Trance.nu
- Website type: Online music magazine and website
- Available in: English
- Owner: Nonprofit organization
- Creator: Tommie Podzemski
- Website: www.trance.nu
- Registration: Free, optional
- Launched: October 1999
- Current status: Inactive

= Trance.nu =

Trance.nu was an independent English trance-oriented music site that included news, reviews, interviews and forums.

The site was notable for its compilation releases and interviews with artists such as Tiësto, Ferry Corsten and Armin van Buuren. Trance.nu also hosted the "Future Favorite" segment on Armin van Buuren's radio show A State of Trance, which attracted more than 6,000,000 listeners weekly.

==History==
The domain was bought in 1999 by Tommie Podzemski to create a free webmail and redirection service. After one year in operation, Ralf Elfving came aboard and they both created the foundation of trance.nu along with a third person, Jezper Söderlund. The promotional work of mailing several labels and artists resulted in interest from Armin van Buuren and Misja Helsloot, and after interviewing these DJs and producers, trance.nu's news and interview sections were created.

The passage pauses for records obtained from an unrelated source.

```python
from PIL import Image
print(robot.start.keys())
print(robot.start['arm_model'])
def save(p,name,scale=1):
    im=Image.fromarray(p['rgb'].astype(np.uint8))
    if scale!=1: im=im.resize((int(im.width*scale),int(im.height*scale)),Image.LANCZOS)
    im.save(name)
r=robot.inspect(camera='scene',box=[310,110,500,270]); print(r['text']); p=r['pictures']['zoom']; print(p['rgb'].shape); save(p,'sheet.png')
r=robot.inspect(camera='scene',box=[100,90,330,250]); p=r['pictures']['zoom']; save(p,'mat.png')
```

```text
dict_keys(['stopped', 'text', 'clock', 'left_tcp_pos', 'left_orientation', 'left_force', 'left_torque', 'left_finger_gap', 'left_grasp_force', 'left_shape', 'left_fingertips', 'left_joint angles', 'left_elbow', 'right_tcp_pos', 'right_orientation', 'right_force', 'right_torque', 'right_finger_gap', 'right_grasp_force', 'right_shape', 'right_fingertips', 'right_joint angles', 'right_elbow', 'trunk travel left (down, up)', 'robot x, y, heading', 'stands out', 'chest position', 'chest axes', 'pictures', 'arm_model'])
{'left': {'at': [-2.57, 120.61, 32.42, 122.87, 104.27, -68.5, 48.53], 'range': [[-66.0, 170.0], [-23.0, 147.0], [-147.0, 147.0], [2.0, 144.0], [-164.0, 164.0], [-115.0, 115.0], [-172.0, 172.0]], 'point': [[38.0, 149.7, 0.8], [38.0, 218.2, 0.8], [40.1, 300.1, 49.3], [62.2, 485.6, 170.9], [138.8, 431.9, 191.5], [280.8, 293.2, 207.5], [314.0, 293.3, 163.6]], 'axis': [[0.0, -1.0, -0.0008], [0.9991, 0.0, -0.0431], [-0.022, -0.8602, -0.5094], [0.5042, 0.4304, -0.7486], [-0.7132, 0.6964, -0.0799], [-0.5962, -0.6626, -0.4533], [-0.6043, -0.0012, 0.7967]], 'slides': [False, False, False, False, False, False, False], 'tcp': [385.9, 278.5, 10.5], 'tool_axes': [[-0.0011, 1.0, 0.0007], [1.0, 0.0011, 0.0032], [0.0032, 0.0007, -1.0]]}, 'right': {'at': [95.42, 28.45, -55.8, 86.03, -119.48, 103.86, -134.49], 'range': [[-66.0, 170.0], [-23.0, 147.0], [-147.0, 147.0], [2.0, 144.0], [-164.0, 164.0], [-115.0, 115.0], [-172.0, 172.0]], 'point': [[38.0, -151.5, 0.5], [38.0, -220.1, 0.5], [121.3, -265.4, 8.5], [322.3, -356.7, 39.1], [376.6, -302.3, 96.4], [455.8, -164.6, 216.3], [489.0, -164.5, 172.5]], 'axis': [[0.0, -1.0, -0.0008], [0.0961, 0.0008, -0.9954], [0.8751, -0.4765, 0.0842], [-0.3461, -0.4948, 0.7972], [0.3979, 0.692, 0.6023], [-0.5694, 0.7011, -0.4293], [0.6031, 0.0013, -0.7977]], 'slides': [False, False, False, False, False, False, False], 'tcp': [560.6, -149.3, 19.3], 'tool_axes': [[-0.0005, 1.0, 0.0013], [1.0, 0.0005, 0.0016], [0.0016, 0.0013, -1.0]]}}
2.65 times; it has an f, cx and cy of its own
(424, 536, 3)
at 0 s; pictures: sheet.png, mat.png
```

The first version of the site, released in late 2000, contained news, links and reviews. In the summer of 2001, trance.nu released their first community website, which included guest-books, private messages and profiles, which took them closer to their goal of promoting trance music. In 2005 Kevin Turner who had been writing for the website since 2001 became part owner along with Tommie, managing advertising and site's hosting infrastructure. In late summer of 2007, trance.nu released their fourth reincarnation of the site with Facebook-like features such as status updates, friends and galleries.

===End of an era===
On 9 October 2010, trance.nu announced that the website would be shut down and archived. The reason stated was lack of moderation and maintenance, and as years go on, the main contributors and moderators find themselves busy with other commitments.

The following is the news item that was published:

Trance.nu - it's time to say goodbye

After 12 years, tens of millions of unique visitors, thousands of articles and million upon millions of topics it's time for trance.nu to finally be put to it's [sic] last rest. It's not an easy decision to take, but its something that has to be done to preserve the good memory that hopefully all of you have of trance.nu.

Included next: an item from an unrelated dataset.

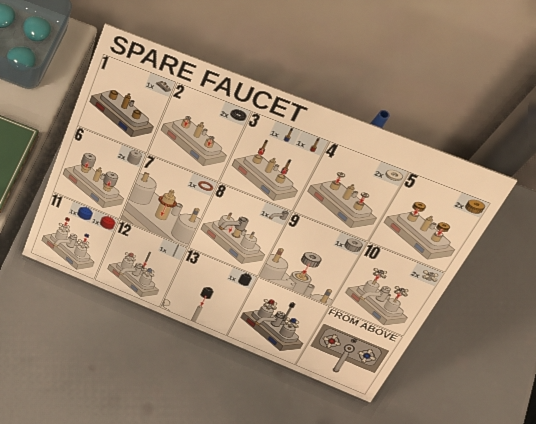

The reasoning behind this is due to the lack of time to maintain the site and that the site need a complete restart to gain its former glory. A task that unfortunately is to [sic] big to undertake within a reasonable amount of time and effort. We all sincerely wish that we could revert time but unfortunately this is the position that we're at.

It's been a fantastic ride which we're sure that no one will regret, we've released CDs, sailed the sevens seas on the trance.nu summer boat, we saw and helped djs rise, we've seen (and maybe helped) users fall in love and join each other in holy matrimony, we've spread trance to every corner of the world but more importantly we made friends, loads of good friend - friendships that will last for a lifetime.

For that we are eternally grateful and would wish to thank every single one of you, keep in mind that you made the site the success it was, not us.

We will apply a technique call sundown when shutting down the site which means that the forums have been put on read-only which the ability to log-in, sign guest books and send PMs will remain for another 2 weeks.

This is to give a users a fair chance to hook up on alternative networks and/or sites to keep in touch. When the time is up we will disable the login-system and keep the site as a cemetery/archive for the time being.

With that, this is the end - the final chapter, the last good bye and the chance for us to tell you all which fantastic time we've had together. Thank you for everything and hopefully we'll all stay in touch one way or another.

Signed,
Tommie, Kevin and the trance.nu staff

==Software==
The site was based on its own software called omgApi, which was coded and maintained by Tommie Podzemski, and open source software such as MySql, Smarty, PHP and PEAR.

===OpenSocial and API===
In May 2008, trance.nu announced that they were joining the OpenSocial Alliance, founded by Google. They also announced the public release of their API, making it possible for other websites to gain access to its data.

==Statistics==
Trance.nu published over 3,500 news items, 1,600 reviews and 200 interviews. Trance.nu was home to over 70,000 members. The site was solely run off the nonprofit work of an independent staff from across the globe, with 15 volunteers at its peak.

==Compilation releases==
===Surviving The Chills===
In November 2002, trance.nu released their first CD compilation, Surviving The Chills, on Nordic Records sub-label Green. The CD included artists such as Mark Norman, Jezper Söderlund and Elizabeth Fields, combining established artists with up-and-coming talents from the site. The CD was also selected "CD of the Month" on dancegrooves.com.

===.nu Trance Generation===
The success of their first CD spawned a second release, .nu Trance Generation - The Trance Anthems Of Tomorrow on Green in 2003. The compilation was designed to showcase new "up-and-coming" trance producers from trance.nu.